President Obama’s first Deputy Secretary of Education, Tony Miller, is about to become, through a private equity takeover, the chairman of the Apollo Education Group, which operates the biggest for-profit college, the University of Phoenix.  That institution, which has been taking as much as $4 billion in federal taxpayer dollars, is now under investigation by the Federal Trade Commission for deceptive business practices; it’s also being investigated by the Securities and Exchange Commission. It has a 4 percent graduation rate for first-time, full-time students in its online division. Last year the Defense Department temporarily suspended the school from enrolling U.S. troops with Pentagon benefits because of what it called “disconcerting” violations of recruiting rules. Paul Rieckhoff, founder and CEO of Iraq and Afghanistan Veterans of America, has said that the University of Phoenix has been the “worst by far“ for-profit college in terms of taking advantage of the vets who are members of his organization. A 2012 Senate investigation found that the University of Phoenix spent $892 per student on instruction in 2009, compared to $2,225 per student on marketing, and $2,535 per student on profit — one of the lowest amounts spent on instruction of any of the for-profit colleges the Senate investigators examined.

The man who succeeded Tony Miller as Deputy Education Secretary, James Shelton, later joined the board of Graham Holdings, which owns Kaplan University. Kaplan has a troubling record and in recent years has been under investigation or sued by the U.S. Department of Justice, U.S. Department of Education, and the attorneys general of Delaware, Florida, Illinois, Massachusetts, and North Carolina.

Others who have invested in, or taken money to endorse or defend, predatory for-profit colleges include former governors John McKernan (R-ME), Thomas Kean (R-NJ), and Ed Rendell (D-PA), former Senators Trent Lott (R-MS), John Breaux (D-LA), and Bob Kerrey (D-NE), former Representative Richard Gephardt (D-MO), former Secretary of State Colin Powell, publisher Steve Forbes, and personal finance adviser Suze Orman.

A brand-new study published by the National Bureau of Economic Research concludes that for-profit college students, graduates and dropouts combined, earn less after leaving school than they did before they enrolled.

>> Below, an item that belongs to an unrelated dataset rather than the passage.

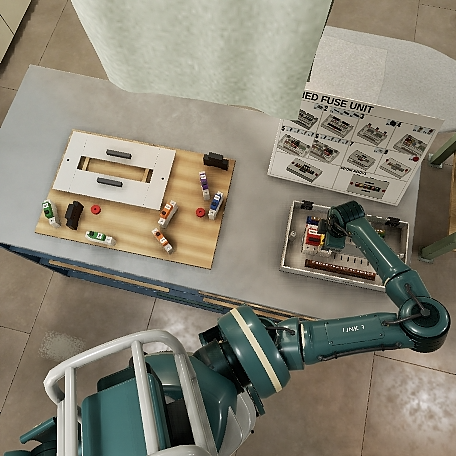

Trump University had one major difference with all these other for-profit colleges. Because it was unlicensed and unaccredited, it was not eligible for federal student grants and loans. The for-profit college industry has been taking as much as $32 billion a year in this funding.  So while the cost of Trump University’s abuses came down only on its students, the other colleges have spread this misery among students, many of them lower-income than the typical Trump enrollee, but also on taxpayers. Both approaches have done serious harm, and the operators of such scams need to answer for their abuses.